However, several studies have shown that surgery can be offered in selected high-risk patients, often in the context of multimodal treatment [3]. The feasibility of RARP is proven by the associated oncological and functional outcomes. In fact, approximately 25-30% of patients with high-risk prostate cancer undergoing RARP remain free of biochemical recurrence at 10 years [4]. The preservation of neurovascular bundles can result in better postoperative functional outcomes (both erection and urinary continence) [5]. The robotic approach allows a better visualization of anatomical structures and a greater precision of movement, making nerve-sparing (NS) RARP capable to yield an overall potency rate of ≥ 50%, with an early return of continence in 44-72% of cases [6].
Nerve-sparing surgery (NSS) does not compromise oncological outcomes if patients are carefully selected. According to current European Urology Association (EAU) guidelines, NSS should be performed when there is a low-risk of extracapsular extension (based on cT stage, ISUP grade, nomogram, multiparametric MRI). Therefore, the guidelines do not recommend using NSS in high-risk PCa but do not exclude it either.
The aim of this study was to compare oncological outcomes of patients with high-risk localized prostate cancer undergoing RARP with and without NSS..

2. Materials and Methods

We designed a single-center, two-arm, prospective study at our tertiary referral center (Karolinska Institutet, Solna, Sweden), enrolling patients between November 2002 and December 2018. The oncological outcomes were updated to January 2022. The study was conducted in accordance with the Declaration of Helsinki [7] on ethical principles for medical research involving human subjects, and each patient provided a written informed consent to participate. Ethics committee approval was obtained prior to patient enrollment.

2.1. Patient enrollment and stratification

Consecutive patients with localized high-risk PCa undergoing RARP were included in the study. Subjects who received prior pelvic radiation, focal therapy for PCa, androgen deprivation therapy (ADT), surgery for benign prostatic hyperplasia, or salvage RARP were excluded from the study.
According to EAU guidelines, high-risk localized PCa was defined on the basis of the following criteria: Prostate Specific Antigen (PSA) >20 ng/ml or Gleason score (GS) >7 or cT2c. PCa characterized by cT3-4 or cN+ (high-risk locally-advanced) were excluded. RARP was offered after appropriate patient counseling and multidisciplinary case discussion.
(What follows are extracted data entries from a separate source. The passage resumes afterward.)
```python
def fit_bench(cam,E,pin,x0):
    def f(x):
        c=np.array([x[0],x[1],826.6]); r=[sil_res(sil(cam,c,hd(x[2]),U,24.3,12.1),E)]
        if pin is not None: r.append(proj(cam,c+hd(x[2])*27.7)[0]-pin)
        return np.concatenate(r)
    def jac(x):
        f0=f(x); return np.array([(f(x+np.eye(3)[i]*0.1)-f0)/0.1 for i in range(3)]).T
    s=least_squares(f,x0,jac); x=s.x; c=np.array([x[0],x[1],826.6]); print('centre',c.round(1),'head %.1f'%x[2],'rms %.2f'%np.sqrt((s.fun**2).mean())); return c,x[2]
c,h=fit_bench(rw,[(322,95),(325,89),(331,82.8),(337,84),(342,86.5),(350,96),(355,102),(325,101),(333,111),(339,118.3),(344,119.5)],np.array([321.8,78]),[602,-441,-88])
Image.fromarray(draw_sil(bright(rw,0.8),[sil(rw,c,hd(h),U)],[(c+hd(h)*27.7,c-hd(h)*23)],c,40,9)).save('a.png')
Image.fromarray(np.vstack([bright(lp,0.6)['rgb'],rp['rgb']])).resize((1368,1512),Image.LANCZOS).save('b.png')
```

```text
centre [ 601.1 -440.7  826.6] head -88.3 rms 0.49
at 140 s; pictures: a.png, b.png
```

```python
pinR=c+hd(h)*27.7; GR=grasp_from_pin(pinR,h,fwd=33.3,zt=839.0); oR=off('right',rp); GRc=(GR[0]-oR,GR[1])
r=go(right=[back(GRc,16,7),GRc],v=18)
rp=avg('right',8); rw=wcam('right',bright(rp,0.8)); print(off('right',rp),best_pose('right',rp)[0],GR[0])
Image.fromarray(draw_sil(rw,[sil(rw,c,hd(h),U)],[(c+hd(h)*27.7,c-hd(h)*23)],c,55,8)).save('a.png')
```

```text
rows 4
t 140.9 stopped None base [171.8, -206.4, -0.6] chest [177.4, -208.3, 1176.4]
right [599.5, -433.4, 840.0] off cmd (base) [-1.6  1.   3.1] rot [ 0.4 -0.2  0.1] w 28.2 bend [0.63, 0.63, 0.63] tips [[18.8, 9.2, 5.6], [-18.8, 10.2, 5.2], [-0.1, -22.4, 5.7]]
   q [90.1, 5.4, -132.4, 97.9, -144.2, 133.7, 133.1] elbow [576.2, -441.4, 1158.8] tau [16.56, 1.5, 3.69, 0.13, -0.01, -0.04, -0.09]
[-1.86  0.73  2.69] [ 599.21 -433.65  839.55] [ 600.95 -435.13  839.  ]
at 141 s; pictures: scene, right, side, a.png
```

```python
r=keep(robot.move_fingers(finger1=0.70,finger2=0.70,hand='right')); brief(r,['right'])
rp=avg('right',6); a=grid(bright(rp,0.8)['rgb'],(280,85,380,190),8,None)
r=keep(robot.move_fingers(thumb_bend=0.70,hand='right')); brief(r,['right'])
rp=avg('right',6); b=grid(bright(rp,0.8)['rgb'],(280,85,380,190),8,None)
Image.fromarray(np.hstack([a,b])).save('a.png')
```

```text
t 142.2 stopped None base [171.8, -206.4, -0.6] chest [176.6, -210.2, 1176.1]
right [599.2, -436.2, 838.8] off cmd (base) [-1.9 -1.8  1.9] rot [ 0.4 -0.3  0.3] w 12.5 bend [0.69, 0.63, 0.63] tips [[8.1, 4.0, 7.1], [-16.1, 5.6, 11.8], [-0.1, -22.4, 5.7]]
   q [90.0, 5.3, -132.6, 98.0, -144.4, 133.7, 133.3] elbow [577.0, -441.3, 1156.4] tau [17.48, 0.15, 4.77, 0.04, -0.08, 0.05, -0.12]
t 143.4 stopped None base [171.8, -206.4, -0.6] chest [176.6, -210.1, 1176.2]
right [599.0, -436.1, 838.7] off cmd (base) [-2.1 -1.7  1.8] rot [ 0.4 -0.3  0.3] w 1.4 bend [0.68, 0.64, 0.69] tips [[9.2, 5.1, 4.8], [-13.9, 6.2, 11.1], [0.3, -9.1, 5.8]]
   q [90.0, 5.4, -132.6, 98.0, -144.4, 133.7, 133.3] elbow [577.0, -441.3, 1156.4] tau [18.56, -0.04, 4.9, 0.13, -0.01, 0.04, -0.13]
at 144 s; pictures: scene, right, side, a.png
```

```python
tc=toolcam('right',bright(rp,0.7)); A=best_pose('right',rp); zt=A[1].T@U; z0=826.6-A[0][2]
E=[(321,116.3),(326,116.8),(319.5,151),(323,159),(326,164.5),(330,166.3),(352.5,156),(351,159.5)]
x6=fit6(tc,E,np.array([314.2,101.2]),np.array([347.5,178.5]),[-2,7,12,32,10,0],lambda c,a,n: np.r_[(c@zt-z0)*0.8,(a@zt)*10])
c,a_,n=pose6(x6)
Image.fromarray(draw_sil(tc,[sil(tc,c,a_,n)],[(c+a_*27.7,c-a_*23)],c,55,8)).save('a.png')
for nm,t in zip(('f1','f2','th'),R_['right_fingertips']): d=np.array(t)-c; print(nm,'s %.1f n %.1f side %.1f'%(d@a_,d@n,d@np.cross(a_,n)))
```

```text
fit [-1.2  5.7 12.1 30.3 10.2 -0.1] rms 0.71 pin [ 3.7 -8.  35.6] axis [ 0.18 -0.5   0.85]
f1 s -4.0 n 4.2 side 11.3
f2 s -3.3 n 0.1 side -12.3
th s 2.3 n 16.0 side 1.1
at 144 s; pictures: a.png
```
Type of surgery was chosen by the surgeon after a scrupulous evaluation of the preoperative clinical characteristics of patient and disease (as reported in the “Patient assessment” section), as well as of the intraoperative condition. No nomogram was used to predict the risk of extracapsular extension. Patients were retrospectively stratified into 2 groups based on NSS (yes/no) for the assessment of the oncological outcomes. Some subjects underwent unilateral NSS, they were classified in the NSS group but additional analyzes were performed between unilateral and bilateral NSS.

2.2. Surgical details

Radical prostatectomies were performed by 10 surgeons with robot-assisted technique using a daVinci® Surgical System (Intuitive Surgical, USA). NS dissection was either intra-fascial (dissection in the plane between the prostatic capsule and the periprostatic fascia) or inter-fascial (dissection in the plane between the periprostatic and endopelvic fascia). Non-NS was either partial non-NS (leaving most of the neurovascular bundle on the prostate) or entirely non-NS. Depending on tumor location, apical dissection was either with maximum urethral length, at the level of the apex, or with a margin from the apex. Bladder neck-sparing dissection was avoided in patients with suspicion of bladder-neck invasion.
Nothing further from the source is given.